French President Emmanuel Macron and fifteen of his ministers were forced to change their phones and numbers in July after it was revealed that they were targeted in 2019 by Moroccan authorities using Israeli-made spyware called Pegasus. Once installed, the Pegasus spyware can access and turn on a smartphone’s camera and microphone and access all applications, harvesting GPS location data, photos, videos, SMS messages, emails, WhatsApp chats, calendar and phone contacts.
According to French newspaper Le Monde, Macron’s and his ministers’ mobile phone numbers were among more than 50,000 targeted by the spyware, which was developed by cyber-surveillance company NSO Group Technologies. Paris-based non-profit Forbidden Stories and Amnesty International, which initially broke the story, reported that at least 180 journalists worldwide were also targeted.
In May 2019, 1,400 smartphone users were similarly targeted using Pegasus spyware, including government officials, diplomats, lawyers, journalists, political dissidents and human rights defenders in twenty different countries. At the time, it was discovered the surveillance software could be installed on iPhones and Android smartphones by ringing the targeted user via the WhatsApp messaging application. An article published in the Financial Times noted that the spyware could “be transmitted even if users did not answer their phones”, the malicious calls simply disappearing from the call logs. Facebook, which owns WhatsApp, claims to have fixed the security breach and has since launched a lawsuit against the NSO Group.
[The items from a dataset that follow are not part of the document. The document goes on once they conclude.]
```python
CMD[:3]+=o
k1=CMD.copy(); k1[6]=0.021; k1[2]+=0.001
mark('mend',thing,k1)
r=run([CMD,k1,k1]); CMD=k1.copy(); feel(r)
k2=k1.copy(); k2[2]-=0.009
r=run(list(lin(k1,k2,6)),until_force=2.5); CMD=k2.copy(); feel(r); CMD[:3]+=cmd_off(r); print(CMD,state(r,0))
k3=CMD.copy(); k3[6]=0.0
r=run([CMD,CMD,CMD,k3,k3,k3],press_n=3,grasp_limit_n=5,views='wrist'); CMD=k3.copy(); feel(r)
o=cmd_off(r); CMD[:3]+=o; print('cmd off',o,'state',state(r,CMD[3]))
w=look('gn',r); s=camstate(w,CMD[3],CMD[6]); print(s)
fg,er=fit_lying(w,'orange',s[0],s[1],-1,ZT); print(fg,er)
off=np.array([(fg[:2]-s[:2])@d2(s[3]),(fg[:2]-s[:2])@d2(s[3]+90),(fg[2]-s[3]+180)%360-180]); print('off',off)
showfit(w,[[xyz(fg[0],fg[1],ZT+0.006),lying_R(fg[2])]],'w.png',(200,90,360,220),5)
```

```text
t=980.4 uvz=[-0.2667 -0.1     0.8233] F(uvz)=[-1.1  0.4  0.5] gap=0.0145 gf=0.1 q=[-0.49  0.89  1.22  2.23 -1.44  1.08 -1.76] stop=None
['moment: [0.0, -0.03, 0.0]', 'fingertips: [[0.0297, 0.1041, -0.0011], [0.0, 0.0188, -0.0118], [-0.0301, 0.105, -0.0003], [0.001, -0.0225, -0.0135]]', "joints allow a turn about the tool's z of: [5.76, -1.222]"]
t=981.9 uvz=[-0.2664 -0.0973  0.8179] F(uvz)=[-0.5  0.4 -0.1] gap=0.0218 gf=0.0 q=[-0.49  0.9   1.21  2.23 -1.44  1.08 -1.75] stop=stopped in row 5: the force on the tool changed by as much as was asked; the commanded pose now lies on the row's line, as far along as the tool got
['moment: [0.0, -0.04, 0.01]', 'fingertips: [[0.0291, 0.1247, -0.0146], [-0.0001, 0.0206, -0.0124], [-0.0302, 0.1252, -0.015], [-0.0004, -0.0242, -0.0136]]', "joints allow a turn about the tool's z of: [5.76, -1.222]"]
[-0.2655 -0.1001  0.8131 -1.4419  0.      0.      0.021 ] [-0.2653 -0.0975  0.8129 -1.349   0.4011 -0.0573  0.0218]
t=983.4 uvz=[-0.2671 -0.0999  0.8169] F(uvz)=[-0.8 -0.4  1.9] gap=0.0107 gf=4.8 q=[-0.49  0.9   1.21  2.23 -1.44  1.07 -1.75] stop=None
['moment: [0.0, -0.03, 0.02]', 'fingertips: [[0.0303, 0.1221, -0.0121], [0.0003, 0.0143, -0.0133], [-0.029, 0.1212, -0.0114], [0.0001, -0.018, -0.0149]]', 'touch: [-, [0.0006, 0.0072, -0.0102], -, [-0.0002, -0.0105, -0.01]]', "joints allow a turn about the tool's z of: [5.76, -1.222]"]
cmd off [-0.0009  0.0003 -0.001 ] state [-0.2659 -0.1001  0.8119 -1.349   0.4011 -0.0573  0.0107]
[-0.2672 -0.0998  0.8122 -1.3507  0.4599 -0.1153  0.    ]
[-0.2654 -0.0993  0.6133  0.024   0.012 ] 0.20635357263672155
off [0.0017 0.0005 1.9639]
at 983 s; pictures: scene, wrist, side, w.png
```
The NSO Group—which sells “cybersecurity” programs only to government agencies worldwide—reportedly has contracts with at least 60 intelligence, military and law enforcement agencies in 40 different countries. Founded in 2010, the company is one of the many cybersecurity firms in Israel established by former members of the Zionist state’s military intelligence spy corps. The largest unit in the Israeli military, Unit 8200 (also known as the ISNU) is considered the equivalent of the US National Security Agency.
Israeli anti-occupation group Who Profits noted in its June 2021 report Repression Diplomacy: The Israeli Cyber-Industry that Unit 8200 is responsible for collecting 90 percent of all intelligence in Israel and is involved in all the major operations run by Mossad and Shin Bet, respectively the state’s external spy agency and internal secret police.
According to the Who Profits report, a central activity of Israel’s military intelligence unit has been maintaining “military and political control over the occupied Palestinian population”. This was confirmed in 2014, when a group of 43 serving and former soldiers from Unit 8200 published an open letter in Israel’s largest circulation newspaper, Yedioth Ahronoth. The soldiers’ letter confirmed that “intelligence [gathering] is an integral part of Israel’s military occupation over the territories”.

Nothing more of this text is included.